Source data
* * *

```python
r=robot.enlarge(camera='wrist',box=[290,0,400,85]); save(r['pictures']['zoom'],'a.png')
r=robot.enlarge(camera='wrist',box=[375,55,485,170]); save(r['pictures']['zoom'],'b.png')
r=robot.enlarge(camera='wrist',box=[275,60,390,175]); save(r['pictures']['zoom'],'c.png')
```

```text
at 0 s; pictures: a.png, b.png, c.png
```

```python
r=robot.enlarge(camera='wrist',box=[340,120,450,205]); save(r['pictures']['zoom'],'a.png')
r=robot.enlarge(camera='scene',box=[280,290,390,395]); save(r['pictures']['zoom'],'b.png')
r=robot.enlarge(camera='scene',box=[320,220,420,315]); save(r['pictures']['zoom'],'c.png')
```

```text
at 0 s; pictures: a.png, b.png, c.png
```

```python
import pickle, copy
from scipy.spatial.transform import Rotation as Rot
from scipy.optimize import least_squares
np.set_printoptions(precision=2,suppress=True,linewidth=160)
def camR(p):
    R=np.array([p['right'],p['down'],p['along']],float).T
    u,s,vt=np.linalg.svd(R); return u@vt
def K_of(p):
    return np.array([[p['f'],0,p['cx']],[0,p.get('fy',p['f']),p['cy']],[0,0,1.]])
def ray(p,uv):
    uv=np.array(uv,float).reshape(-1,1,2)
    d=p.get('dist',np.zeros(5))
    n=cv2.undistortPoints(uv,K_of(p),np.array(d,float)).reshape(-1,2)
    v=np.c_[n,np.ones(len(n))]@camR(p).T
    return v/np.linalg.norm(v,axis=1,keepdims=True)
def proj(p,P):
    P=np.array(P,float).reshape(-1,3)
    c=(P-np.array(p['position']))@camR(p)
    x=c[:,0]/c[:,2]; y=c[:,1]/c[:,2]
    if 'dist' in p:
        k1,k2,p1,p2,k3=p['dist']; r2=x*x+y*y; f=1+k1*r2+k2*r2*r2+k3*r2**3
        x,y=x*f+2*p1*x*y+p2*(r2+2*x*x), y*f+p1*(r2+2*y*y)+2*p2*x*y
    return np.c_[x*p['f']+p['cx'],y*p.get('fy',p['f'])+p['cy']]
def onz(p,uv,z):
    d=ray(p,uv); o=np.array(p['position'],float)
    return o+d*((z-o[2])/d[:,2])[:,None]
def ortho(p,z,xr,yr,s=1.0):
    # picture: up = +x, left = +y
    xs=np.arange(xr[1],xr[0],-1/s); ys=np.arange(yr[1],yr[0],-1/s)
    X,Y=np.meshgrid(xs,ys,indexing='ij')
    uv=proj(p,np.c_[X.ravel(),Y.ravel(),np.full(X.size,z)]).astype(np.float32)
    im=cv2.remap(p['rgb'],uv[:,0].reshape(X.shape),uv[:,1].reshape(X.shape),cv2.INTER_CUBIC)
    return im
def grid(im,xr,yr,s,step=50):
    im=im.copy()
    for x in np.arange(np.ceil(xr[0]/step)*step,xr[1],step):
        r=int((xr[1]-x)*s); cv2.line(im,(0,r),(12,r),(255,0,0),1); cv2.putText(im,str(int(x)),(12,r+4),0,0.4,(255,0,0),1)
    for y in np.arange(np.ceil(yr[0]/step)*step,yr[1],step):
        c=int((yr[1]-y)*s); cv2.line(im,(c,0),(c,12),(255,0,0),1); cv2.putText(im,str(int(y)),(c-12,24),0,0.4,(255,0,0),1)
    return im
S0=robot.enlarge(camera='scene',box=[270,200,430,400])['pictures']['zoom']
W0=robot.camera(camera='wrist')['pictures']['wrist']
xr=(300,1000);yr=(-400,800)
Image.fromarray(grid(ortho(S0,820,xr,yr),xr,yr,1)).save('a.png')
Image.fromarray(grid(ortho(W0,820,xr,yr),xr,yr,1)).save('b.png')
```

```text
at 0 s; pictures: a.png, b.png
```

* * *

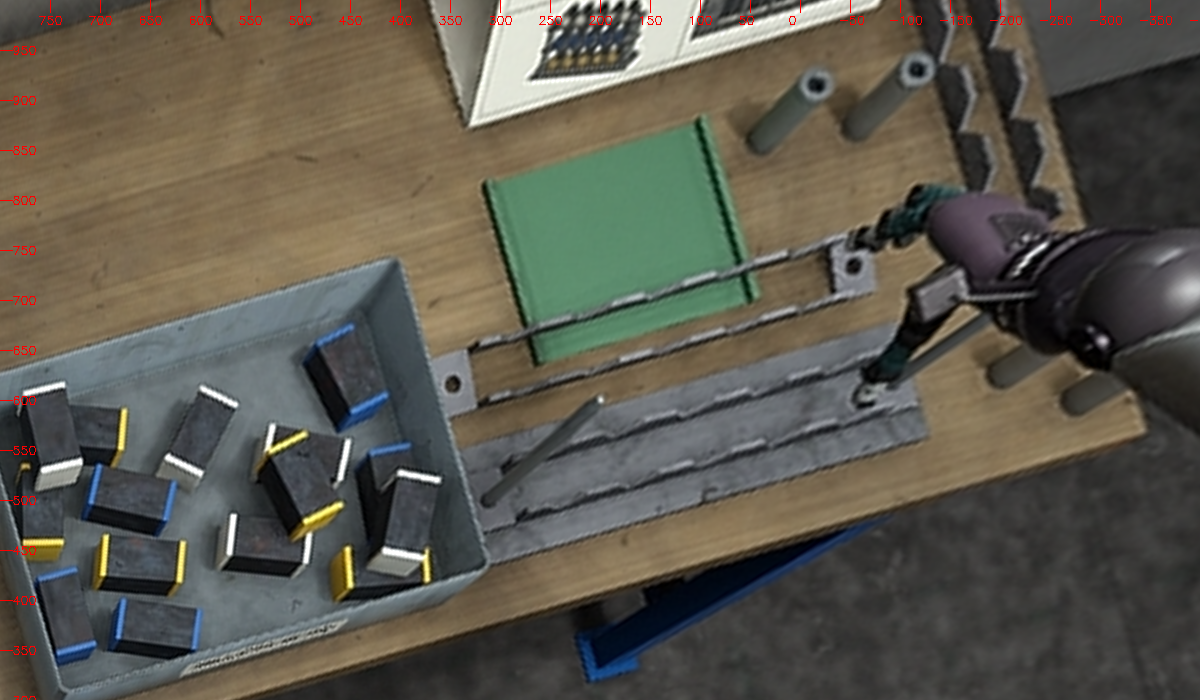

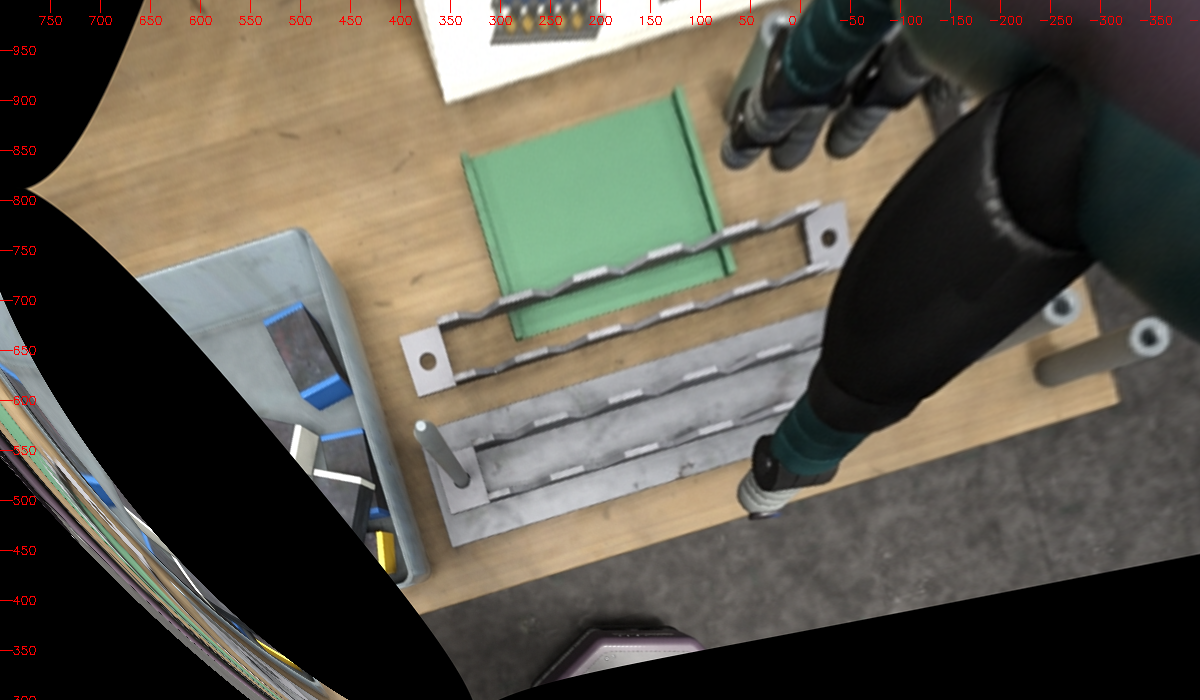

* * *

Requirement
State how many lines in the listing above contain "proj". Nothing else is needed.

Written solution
2